I could have done a read on her, checked her out psychically, but I’d taken her money which made Petra a client. One thing that had been drummed into my head at Danyon and Peet was that we didn’t invade a client’s privacy unless absolutely necessary. We took them at face value and believed what they told us until there was good reason not to.
I wanted to talk to Dee about Petra and Aunt Mitch. Maybe I could turn the case over to Danyon and Peet but remain Petra’s contact. She’d never know the difference, but I could get some expert help. Sounded like a plan to me, but maybe there were ethical issues or something that would stop D&P from taking on the job. There was only one way to find out.
4
&nbs
p; The text read simply: Are you in?
“Crap,” I muttered under my breath. I had a game tonight and I’d totally forgotten about it with Petra and Aunt Mich on my mind.
IN! I texted back.
I may not be the most sociable person in California, but I did love my hockey. Point me toward a rink and I’d happily lace up my skates and jump on with friends and strangers alike. I’d have to call Dee after I got home from my game, talk to him about D&P taking on Petra as a client. I packed my hockey bag with my skates and gear, threw in a cold bottle of water, and drove to the rink.
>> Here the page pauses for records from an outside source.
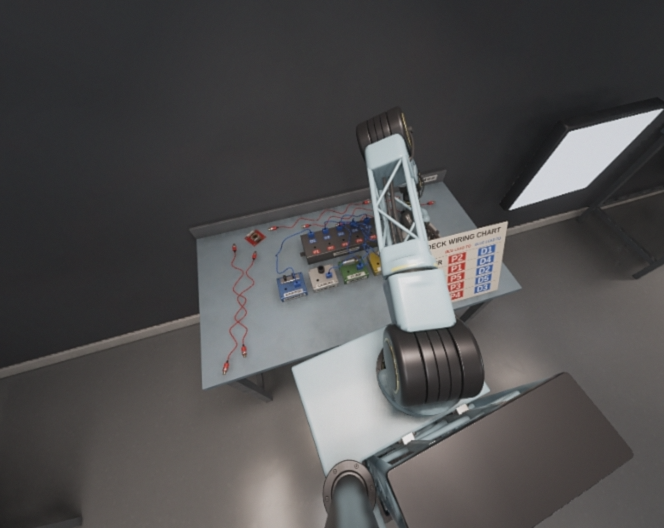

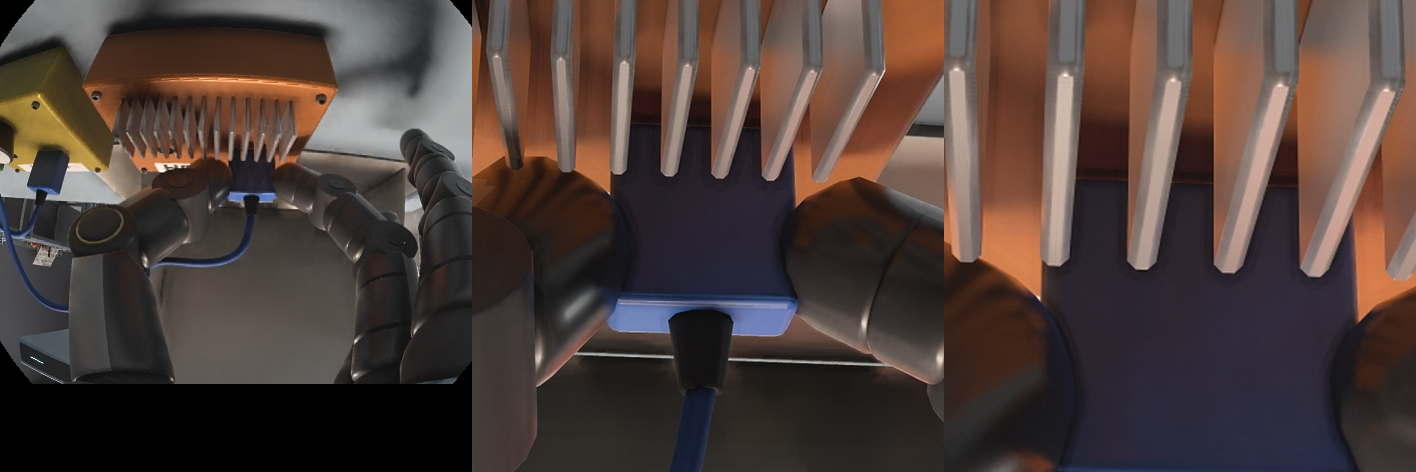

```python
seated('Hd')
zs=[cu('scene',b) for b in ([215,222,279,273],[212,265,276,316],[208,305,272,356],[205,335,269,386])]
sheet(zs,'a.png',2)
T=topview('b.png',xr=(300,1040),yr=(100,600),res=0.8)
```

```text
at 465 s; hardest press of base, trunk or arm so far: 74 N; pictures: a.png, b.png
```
Three of my teammates were already in the locker room and getting their gear on when I arrived. There were greetings all around and then the three resumed the conversation they’d been having when I walked in. I’m plenty chatty after a game but never before. My teammates know my silence as I changed out of street clothes and into hockey gear was personal to me and nothing about them, so no one took offense or tried to get me to talk. I liked quiet time before a game to enjoy the almost meditative processes of dressing. Whatever else was going on in my life got left at the door, forgotten—or at least set aside—for the time I was at the rink.
When I’d finished dressing and looked up my entire team was in the locker room and ready to go. The game before ours finished and we filed out and onto the ice for warm up.
I stepped out of the bench area—where players sit during the game when it isn’t their turn to play—and onto the ice. I bent my knees and pushed off with my right foot and then my left. The kish-kish of the metal skate blade cutting through the thin, uppermost crust of the ice was one of the world’s great sounds as far as I was concerned. My stick felt good in my hand—the perfect length and balance for me, almost a part of my body. I snagged a puck lying on the ice with the curved blade of my stick and skated toward the net, rotating my wrists to make little corrections with the stick to keep the puck from sliding away down the ice.